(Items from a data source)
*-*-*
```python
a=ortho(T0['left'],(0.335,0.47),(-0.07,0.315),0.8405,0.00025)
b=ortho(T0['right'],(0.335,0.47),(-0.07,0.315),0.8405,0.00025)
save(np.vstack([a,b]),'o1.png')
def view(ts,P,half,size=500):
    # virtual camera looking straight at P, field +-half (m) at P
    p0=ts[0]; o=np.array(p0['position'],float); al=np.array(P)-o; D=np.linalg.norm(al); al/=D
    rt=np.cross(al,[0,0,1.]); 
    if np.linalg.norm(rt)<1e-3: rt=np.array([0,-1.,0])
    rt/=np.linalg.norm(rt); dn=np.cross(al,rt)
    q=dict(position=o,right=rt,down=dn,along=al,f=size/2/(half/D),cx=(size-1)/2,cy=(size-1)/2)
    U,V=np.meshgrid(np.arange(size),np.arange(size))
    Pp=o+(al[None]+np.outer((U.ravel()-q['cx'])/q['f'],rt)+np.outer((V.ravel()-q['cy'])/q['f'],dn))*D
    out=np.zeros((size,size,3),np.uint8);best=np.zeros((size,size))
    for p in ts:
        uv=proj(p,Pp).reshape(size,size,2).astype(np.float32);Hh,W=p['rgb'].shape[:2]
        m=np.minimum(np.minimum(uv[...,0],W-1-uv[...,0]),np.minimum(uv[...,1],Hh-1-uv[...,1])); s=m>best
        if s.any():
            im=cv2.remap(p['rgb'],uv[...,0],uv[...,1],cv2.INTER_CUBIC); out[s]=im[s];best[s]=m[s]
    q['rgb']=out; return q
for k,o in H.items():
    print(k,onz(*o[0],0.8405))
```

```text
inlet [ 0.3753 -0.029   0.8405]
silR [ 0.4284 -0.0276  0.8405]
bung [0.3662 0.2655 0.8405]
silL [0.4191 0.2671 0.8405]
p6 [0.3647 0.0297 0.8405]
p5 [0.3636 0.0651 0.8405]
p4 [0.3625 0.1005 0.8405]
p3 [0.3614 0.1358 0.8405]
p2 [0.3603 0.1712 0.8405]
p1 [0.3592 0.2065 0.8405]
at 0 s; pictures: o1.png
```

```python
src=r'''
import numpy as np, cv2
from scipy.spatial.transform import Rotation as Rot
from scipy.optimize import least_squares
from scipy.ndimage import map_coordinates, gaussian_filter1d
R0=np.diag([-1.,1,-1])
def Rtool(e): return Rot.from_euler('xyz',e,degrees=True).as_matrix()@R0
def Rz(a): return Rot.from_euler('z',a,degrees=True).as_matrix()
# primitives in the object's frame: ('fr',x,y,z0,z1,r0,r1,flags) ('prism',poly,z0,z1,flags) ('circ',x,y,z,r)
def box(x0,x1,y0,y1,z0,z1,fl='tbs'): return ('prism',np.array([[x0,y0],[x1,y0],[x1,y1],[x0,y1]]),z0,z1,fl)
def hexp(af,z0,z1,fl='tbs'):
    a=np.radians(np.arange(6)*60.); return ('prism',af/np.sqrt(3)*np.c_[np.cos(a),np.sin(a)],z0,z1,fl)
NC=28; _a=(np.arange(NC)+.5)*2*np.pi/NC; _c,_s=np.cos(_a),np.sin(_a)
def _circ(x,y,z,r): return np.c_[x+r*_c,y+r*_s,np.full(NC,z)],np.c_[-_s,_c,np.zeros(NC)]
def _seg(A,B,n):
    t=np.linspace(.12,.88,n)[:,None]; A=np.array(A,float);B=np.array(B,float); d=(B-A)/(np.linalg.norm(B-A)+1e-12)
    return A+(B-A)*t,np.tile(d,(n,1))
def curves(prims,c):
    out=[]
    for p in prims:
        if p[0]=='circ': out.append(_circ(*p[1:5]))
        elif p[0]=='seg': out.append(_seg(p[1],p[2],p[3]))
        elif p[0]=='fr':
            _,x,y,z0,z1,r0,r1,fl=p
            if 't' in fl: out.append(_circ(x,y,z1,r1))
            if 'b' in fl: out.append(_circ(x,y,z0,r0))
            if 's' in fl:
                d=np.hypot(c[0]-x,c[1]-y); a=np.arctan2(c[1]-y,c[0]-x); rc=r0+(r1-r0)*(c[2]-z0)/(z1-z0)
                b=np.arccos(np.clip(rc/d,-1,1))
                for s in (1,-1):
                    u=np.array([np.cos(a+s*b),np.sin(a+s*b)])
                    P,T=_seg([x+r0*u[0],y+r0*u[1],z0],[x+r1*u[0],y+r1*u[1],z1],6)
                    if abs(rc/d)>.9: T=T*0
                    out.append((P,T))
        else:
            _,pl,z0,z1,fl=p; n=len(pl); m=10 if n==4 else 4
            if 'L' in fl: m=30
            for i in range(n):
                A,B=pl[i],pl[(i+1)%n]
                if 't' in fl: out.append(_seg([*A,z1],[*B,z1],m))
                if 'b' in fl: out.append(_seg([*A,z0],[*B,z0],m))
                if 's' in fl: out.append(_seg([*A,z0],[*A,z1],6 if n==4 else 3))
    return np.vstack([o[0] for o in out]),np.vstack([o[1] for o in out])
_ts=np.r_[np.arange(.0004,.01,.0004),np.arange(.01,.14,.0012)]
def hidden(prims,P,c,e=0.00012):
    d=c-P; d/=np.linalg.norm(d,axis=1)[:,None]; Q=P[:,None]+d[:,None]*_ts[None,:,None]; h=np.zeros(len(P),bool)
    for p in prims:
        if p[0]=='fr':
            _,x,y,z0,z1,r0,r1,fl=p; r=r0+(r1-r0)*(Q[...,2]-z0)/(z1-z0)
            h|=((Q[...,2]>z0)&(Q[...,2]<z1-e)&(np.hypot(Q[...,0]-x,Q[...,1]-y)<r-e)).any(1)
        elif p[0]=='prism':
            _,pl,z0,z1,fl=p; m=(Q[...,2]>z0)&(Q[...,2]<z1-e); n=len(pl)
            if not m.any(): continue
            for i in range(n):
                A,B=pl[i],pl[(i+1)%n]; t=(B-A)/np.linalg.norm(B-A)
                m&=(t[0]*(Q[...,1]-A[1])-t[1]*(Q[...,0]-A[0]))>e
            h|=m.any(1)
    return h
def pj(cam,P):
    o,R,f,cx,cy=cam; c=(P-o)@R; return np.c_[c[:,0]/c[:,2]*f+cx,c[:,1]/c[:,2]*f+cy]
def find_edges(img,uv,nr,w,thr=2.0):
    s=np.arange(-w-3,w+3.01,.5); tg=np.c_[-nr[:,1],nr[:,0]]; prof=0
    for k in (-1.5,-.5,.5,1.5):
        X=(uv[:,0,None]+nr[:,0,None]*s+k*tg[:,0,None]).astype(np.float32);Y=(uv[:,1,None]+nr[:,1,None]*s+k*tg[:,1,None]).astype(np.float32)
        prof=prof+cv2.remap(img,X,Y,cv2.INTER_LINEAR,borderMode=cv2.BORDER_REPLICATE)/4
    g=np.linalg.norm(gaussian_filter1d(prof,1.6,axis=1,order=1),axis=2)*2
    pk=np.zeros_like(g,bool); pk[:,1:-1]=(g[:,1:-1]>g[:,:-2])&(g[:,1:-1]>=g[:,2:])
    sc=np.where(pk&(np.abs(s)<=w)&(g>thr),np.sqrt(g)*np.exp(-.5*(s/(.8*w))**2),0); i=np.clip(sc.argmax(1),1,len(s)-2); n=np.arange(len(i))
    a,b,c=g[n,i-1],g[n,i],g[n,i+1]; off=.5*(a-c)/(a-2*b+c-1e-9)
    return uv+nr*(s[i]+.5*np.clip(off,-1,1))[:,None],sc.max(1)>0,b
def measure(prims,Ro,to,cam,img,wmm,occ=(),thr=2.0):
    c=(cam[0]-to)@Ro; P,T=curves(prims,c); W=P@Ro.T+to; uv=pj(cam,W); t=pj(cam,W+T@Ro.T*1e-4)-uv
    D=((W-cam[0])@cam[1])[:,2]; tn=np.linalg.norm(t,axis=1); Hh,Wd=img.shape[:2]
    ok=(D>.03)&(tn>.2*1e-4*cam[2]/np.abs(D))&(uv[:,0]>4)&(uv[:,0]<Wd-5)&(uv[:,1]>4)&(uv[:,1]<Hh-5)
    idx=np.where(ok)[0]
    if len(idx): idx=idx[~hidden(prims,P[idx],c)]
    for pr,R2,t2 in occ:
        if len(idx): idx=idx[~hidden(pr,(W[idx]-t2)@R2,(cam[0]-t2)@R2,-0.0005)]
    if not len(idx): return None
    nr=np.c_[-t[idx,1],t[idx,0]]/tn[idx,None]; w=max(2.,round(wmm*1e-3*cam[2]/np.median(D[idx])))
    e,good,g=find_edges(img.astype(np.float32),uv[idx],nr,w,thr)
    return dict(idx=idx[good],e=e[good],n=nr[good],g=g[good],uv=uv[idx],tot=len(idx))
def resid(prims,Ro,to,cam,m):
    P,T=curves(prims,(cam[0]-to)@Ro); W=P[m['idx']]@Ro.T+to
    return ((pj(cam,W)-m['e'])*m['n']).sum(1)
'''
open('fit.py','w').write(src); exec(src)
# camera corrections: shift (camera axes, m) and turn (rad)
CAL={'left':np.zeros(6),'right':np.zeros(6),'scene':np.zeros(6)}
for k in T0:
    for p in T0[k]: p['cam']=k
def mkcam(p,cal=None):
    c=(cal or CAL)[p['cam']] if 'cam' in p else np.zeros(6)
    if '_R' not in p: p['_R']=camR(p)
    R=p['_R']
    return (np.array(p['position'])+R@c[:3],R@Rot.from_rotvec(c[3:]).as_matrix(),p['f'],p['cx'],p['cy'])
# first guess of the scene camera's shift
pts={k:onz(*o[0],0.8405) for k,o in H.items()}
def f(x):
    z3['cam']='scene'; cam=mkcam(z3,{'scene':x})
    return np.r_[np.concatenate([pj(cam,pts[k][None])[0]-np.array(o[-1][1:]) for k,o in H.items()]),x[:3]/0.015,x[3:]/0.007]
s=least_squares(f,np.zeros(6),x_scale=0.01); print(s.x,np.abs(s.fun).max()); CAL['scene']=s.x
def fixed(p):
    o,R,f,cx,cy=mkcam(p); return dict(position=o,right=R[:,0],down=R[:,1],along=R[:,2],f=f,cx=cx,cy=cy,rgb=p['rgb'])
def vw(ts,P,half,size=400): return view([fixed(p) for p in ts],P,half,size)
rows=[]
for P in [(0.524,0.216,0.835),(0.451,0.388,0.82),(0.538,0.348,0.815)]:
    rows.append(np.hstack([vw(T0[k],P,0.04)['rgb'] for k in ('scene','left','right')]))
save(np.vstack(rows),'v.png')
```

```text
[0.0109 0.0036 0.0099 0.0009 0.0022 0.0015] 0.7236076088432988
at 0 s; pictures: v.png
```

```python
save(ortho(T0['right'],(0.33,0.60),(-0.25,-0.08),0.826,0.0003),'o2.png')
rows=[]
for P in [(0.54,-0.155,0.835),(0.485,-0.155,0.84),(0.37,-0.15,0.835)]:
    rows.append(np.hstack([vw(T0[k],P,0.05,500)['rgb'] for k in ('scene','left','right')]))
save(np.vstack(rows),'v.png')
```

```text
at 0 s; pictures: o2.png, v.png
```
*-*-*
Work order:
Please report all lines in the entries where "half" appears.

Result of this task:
def view(ts,P,half,size=500):
    # virtual camera looking straight at P, field +-half (m) at P
    q=dict(position=o,right=rt,down=dn,along=al,f=size/2/(half/D),cx=(size-1)/2,cy=(size-1)/2)
def vw(ts,P,half,size=400): return view([fixed(p) for p in ts],P,half,size)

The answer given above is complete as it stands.